For the interoperability of EHRs, Artemis uses “archetypes”. Archetypebased interoperability discovers existing archetypes based on their semantics. It then annotates archetypes with ontologies, composes templates from archetypes and retrieves corresponding data from the underlying medical information systems. Artemis also uses electronic business XML (ebXML) Registry semantic constructs to annotate, store, discover and retrieve archetypes.

 

When it comes to the discovery of Web services, currently the most prominent Web service registries are Universal Description, Discovery & Integration (UDDI) and electronic business XML (ebXML). There are also very recent efforts to use peer-to-peer (P2P) networks based on Web services. However, today’s service registries and P2P architectures do not provide semantically enriched search capabilities. In the ARTEMIS project, extensions are provided to these architectures to enable the discovery web services based on their semantic descriptions.

 

Locating and Accessing Clinical Records for Continuity of Care

Another crucial aspect of ARTEMIS is the ability to find and retrieve clinical information about a particular patient from different healthcare organisations where concrete sources are unknown. In most countries there are no unique personal identifiers that would be valid for the whole lifetime of an individual, and would be used by all parties in healthcare and for all episodes of care. On the contrary, in many cases several identifiers for a patient exist - even within a single organisation. Consequently, a protocol is needed that allows for the identification of patients by means of non-unique patientrelated attributes. Artemis developed a “Patient Identification Process Protocol” (PIP)’. PIP provides a solution for a common problem in the healthcare sector that is likely to become very important with the increasing mobility of the workforce in Europe; locating and accessing prior clinical records for the continuity of care.

 

Healthcare information systems operate within a strict regulatory framework that ensures the protection of personal data and outlines the conditions where processing is allowed. The Artemis project responded to these conditions by providing comprehensive security and privacy protection mechanisms.

 

Currently, an Integrating the Healthcare Enterprise (IHE)  initiative proposes the Retrieve Information for Display (RID) integration profile to allow users to retrieve and display patient-related documents on systems other than those storing documents.
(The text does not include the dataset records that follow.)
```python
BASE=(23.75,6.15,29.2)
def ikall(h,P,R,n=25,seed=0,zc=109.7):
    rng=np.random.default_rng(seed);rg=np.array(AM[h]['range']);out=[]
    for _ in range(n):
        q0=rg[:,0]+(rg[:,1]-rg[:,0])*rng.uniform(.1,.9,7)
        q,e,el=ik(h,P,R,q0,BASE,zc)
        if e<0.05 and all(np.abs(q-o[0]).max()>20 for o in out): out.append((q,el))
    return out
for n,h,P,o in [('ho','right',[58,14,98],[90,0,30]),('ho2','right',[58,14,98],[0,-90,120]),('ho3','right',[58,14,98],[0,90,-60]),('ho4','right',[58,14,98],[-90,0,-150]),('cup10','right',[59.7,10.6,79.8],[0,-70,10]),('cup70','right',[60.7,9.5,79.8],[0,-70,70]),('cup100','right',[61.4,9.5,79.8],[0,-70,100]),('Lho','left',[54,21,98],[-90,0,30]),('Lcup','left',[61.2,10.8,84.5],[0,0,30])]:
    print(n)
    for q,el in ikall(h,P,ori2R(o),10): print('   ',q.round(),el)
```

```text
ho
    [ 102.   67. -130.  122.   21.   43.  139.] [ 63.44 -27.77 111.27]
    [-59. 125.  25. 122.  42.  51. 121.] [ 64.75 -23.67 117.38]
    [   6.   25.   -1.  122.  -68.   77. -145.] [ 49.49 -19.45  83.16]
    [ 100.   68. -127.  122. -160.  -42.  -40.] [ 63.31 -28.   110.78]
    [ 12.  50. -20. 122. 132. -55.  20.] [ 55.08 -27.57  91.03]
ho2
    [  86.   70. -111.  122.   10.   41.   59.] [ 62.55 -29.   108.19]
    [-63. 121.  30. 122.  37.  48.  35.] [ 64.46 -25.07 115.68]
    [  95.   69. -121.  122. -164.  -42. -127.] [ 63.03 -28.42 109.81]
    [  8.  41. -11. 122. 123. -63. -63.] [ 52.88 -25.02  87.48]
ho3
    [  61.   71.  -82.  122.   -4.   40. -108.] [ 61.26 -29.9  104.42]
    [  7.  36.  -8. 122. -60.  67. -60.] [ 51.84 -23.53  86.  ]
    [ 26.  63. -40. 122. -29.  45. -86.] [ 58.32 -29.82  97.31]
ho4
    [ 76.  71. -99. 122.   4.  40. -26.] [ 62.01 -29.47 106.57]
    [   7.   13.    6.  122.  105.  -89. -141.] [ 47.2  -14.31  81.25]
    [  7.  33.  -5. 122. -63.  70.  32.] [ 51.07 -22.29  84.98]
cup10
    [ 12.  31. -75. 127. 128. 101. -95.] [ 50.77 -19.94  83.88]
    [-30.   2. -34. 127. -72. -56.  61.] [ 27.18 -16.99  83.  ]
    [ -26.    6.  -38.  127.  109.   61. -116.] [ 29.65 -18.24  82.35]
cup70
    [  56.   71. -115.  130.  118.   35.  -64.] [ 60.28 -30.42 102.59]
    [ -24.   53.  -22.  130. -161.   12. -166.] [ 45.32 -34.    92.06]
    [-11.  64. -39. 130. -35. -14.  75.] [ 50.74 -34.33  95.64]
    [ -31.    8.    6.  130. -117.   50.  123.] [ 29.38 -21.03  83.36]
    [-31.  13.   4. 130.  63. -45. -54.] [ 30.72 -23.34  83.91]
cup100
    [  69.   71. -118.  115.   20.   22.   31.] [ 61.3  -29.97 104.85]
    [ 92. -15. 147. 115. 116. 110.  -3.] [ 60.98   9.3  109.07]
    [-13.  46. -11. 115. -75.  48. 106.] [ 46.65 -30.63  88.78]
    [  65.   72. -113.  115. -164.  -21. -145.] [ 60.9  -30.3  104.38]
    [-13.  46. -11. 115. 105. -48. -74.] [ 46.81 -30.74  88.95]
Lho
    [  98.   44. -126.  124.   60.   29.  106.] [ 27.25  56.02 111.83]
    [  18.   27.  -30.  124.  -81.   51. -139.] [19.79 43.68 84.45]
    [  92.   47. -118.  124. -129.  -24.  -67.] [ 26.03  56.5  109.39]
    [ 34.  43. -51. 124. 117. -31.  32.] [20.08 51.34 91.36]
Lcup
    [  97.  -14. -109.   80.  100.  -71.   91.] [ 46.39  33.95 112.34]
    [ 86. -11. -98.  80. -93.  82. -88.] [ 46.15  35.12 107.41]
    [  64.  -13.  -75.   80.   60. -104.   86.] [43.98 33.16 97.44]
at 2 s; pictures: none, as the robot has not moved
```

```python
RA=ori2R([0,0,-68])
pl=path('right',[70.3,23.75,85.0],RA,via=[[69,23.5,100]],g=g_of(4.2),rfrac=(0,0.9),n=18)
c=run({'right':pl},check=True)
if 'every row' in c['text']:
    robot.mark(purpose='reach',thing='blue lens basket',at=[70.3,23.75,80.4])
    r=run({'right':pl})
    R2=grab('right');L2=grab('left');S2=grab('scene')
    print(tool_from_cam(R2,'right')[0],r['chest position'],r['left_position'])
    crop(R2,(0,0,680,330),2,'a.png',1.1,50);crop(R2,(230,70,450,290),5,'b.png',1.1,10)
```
Although the RID profile is well suited for use in a single hospital or within a trust of hospitals belonging to a single Patient Identifier Domain, it is not designed for cross-boundary access to information stored in different hospitals. Artemis developed a middleware infrastructure that extends the IHE RID protocol for cross-enterprise search and access to patientrelated clinical information, even if no Master Patient Index is available, and without modifications to existing Information Source actors. Applied to the ARTEMIS infrastructure, the RID Information Source and Display actors may be located in different institutions using different Patient ID domains and different sets of demographic data. Within the ARTEMIS network, clinical records can be located using the “Patient Identification Protocol” (PID Protocol) which can also be combined with the IHE Crossenterprise Document Sharing (XDS) Integration Profile.

 

The Artemis Prototype

The ARTEMIS Project has a prototype that realises a scenario where, after an accident, a patient is admitted to the most appropriate hospital from the ambulance. The patient is admitted before the ambulance arrives at the hospital, via a mobile device. The hospital admissions service then automatically seeks out any relevant healthcare records of the patient in the ARTEMIS P2P network, and presents them to the doctor, even though the hospitals discovered may not be using interoperable standards with each other. In the prototype, the mediation between HL7 Version 2 and HL7 Version 3 messages is also demonstrated. This is a considerable improvement over current systems.